Subject: RE: [OM] Further on technology (R&D)
From: "John A. Lind" <jlind@xxxxxxxxxxxx>
Date: Sun, 04 Aug 2002 01:59:26 -0500
At 14:15 7/27/02, Lee Penzias wrote:

But government - in any country - did not "invent" the internet. That is certainly just not true.

NOT TRUE. It was created by DARPA and was called ARPANET to link together the U.S. Government and research activities at universities and in private industry (thus URL's ending in "gov", "edu" and "com" plus some additional ones ending in "org").

... Or

[snip]

radios

Hmmmmm . . . better read more history.

Radio has its roots in: James Faraday (laws of induction), James Clerk Maxwell (electro-magnetic radiation theory) and Heinrich Herz (experimental verification of Maxwell's radiation theories). But, before them and Marconi was Dr. Mahlon Loomis, a Wash. D.C. dentist, who successfully transmitted a signal from one mountain top to another 18 miles distant in 1865. All Marconi did was create a practical application of the principles, and he was a profoundly excellent marketeer. Mahlon is credited with giving the name "aerial" to what we now call an antenna, and he used "aerials" 25 years before anyone else did.

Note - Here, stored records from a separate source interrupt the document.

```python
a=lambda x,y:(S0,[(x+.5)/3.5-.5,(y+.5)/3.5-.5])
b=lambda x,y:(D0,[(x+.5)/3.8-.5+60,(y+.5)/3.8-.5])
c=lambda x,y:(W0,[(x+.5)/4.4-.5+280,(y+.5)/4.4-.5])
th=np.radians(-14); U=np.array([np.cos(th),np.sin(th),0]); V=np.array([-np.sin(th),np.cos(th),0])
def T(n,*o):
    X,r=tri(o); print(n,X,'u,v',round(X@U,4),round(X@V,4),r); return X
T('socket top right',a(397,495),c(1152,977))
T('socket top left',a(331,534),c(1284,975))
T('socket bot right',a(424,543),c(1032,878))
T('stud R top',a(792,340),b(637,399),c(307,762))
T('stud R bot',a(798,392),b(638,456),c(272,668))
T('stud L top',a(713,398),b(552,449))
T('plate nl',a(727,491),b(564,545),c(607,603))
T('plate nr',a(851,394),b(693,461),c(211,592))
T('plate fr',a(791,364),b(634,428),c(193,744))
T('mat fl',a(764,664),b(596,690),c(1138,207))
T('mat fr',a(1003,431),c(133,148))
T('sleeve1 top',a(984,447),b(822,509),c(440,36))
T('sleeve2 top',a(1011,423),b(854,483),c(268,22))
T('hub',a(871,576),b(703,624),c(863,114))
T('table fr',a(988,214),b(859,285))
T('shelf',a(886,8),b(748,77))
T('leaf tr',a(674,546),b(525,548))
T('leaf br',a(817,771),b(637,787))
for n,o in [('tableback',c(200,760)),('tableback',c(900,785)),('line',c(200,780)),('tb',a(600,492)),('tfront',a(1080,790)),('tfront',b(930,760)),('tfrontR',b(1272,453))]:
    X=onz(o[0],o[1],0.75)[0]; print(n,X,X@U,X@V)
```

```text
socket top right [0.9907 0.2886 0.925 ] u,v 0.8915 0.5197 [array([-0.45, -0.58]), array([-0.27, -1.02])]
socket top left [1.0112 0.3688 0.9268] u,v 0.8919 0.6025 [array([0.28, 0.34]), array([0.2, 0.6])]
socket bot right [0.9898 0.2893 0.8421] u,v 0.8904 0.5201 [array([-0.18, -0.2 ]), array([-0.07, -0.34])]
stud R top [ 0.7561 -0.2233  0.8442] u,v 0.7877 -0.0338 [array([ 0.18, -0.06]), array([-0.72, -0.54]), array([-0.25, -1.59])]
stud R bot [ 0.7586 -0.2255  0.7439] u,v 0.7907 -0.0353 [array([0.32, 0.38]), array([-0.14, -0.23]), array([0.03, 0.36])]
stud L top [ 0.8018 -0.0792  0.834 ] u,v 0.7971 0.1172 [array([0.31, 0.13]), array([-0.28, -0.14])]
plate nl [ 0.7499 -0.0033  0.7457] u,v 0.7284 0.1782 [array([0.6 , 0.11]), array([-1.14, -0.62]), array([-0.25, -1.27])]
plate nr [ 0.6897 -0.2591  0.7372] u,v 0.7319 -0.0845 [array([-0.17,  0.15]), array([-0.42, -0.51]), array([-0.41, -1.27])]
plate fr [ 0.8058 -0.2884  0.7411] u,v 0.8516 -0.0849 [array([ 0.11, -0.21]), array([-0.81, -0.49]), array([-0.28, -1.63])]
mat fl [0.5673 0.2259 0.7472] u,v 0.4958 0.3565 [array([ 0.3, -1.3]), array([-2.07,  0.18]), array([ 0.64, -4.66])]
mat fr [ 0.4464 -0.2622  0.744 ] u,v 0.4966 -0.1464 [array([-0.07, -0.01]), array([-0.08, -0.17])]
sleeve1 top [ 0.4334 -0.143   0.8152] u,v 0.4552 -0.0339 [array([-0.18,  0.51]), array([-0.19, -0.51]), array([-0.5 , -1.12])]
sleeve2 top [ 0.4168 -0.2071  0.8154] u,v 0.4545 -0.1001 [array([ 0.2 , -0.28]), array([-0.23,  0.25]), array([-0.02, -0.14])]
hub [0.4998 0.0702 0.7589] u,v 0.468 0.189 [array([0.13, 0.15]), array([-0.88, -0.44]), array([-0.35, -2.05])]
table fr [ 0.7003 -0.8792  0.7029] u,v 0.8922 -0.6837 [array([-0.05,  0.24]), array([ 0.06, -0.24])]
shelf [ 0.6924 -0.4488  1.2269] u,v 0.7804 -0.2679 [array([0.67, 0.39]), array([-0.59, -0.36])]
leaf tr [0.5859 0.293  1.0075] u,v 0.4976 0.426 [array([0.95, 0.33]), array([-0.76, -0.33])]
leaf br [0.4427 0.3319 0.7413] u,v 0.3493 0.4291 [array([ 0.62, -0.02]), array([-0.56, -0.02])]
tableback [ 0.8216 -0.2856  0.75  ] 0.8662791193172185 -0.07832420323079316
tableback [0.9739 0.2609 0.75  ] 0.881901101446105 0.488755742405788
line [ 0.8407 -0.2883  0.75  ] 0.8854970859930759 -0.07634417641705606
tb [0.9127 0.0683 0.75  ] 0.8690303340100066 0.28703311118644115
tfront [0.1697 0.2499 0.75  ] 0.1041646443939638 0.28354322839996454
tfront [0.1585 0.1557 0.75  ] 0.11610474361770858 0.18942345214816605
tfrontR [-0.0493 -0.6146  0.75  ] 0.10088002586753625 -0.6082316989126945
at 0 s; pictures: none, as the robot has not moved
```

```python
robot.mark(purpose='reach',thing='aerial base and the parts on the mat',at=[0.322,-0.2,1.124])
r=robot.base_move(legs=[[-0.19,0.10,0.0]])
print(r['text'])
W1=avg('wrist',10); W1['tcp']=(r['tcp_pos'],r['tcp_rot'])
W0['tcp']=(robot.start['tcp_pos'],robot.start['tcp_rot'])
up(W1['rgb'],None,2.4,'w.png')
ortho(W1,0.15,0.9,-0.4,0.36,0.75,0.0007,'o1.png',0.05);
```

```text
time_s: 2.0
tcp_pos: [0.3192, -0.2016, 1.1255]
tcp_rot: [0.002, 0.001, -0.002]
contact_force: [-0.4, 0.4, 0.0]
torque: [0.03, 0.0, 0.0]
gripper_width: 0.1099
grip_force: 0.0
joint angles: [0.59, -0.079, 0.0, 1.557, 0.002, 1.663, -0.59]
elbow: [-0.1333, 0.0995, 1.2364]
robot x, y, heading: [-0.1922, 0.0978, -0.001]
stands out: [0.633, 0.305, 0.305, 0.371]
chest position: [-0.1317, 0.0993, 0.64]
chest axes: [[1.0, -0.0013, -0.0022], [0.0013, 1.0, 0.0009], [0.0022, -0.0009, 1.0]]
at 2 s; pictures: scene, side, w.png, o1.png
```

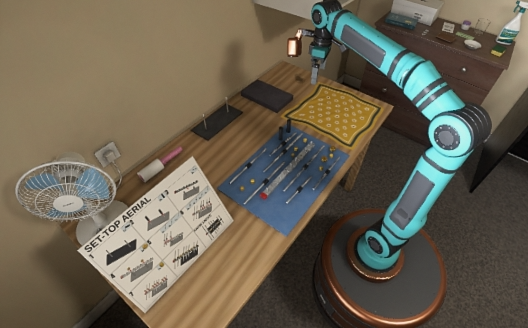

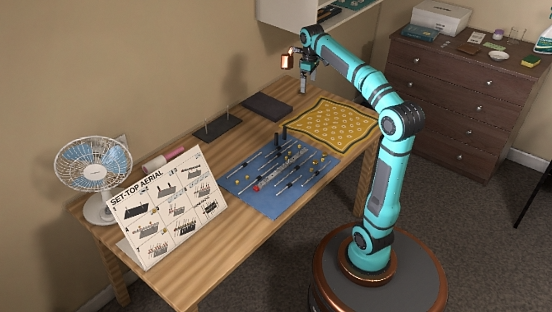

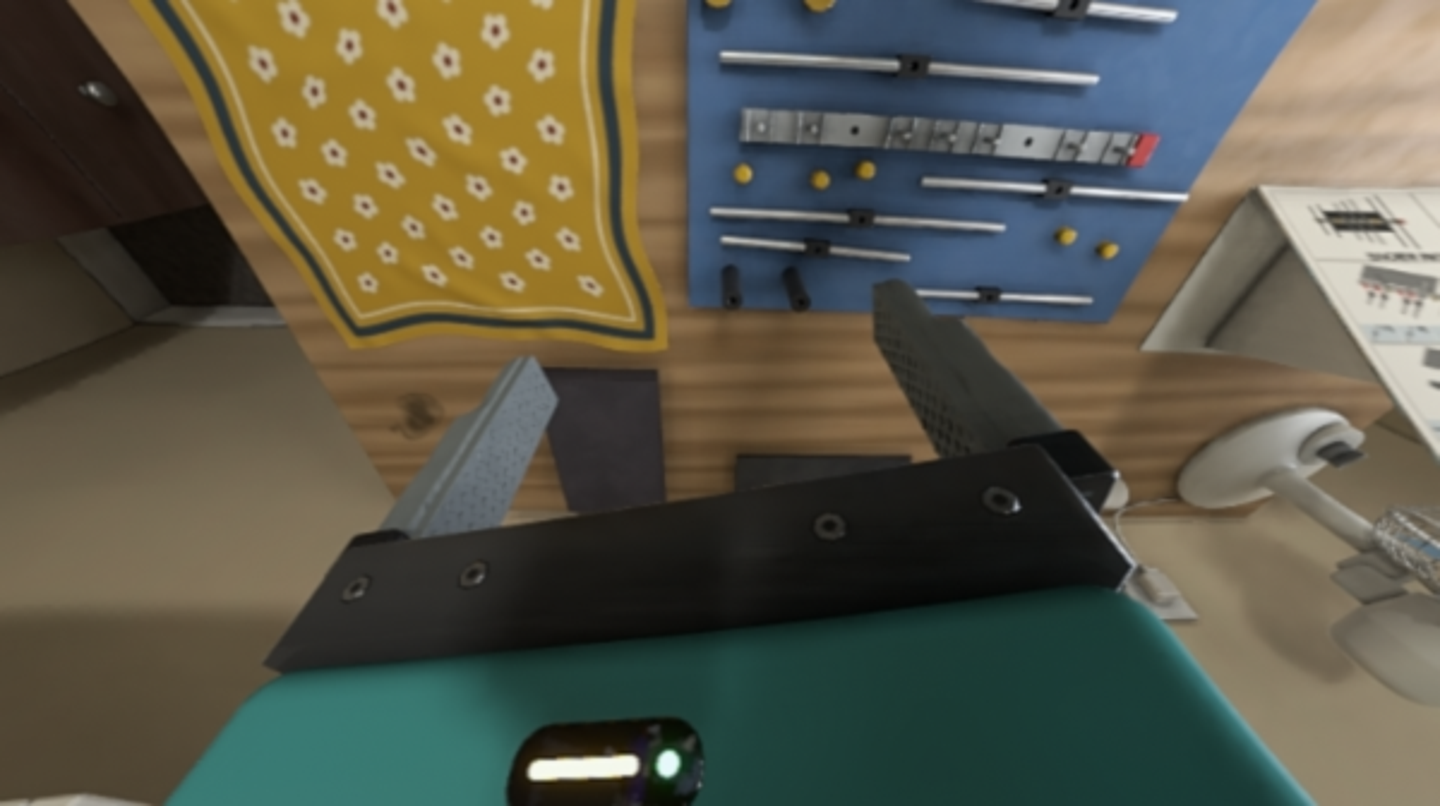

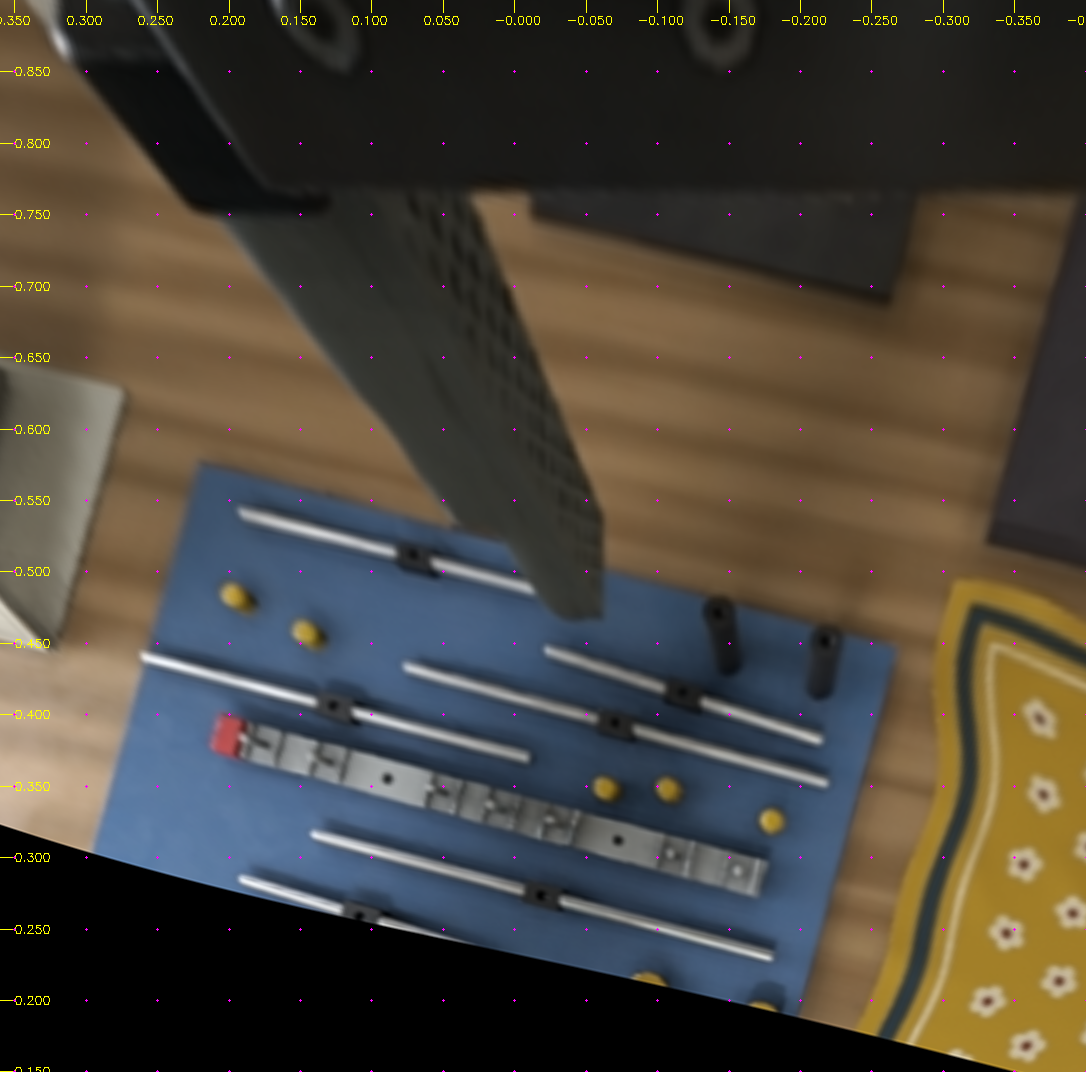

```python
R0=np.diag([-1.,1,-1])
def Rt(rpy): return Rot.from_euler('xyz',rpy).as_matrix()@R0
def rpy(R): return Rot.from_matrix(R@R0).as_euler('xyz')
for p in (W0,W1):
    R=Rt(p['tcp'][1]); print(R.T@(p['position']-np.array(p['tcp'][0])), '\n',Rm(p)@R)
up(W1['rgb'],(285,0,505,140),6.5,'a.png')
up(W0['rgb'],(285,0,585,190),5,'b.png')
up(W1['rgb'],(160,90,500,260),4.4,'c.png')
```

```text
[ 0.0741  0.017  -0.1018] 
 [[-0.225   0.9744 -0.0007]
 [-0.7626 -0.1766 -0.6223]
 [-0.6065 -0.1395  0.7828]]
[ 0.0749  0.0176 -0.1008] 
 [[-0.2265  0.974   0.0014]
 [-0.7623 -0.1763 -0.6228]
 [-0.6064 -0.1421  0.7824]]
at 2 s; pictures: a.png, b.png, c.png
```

One name really pops out at me with the development of "radio" as we know it today. He served in the U.S. Army Signal Corps during WWI. His name was Major Edwin H. Armstrong. Not that he didn't stand on the shoulders of other giants. What Major Edwin H. Armstrong did was create the regenerative receiver, superregenerative receiver, heterodyne receiver, superheterodyne receiver and the complete frequency modulation system (receiver and transmitter). He created the heterodyne and superheterodyne receivers for the U.S. Army Signal Corps during WWI in an effort to intercept enemy radio communications from greater distances. The superheterodyne concepts Armstrong invented are used in very nearly every radio and television receiver manufactured today! (If it's the less than ~1% that's not a superheterodyne, it's a simple superregenerative, and credit still goes to Armstrong.)

The more immediate giants on whose shoulders he stood were J.A. Fleming (Fleming Valve; diode vacuum tube) and Lee deForest (triode vacuum tube). His creations had more to do with the demise of "spark gap" and the rise of "continuous wave" (c.w.) than any other person.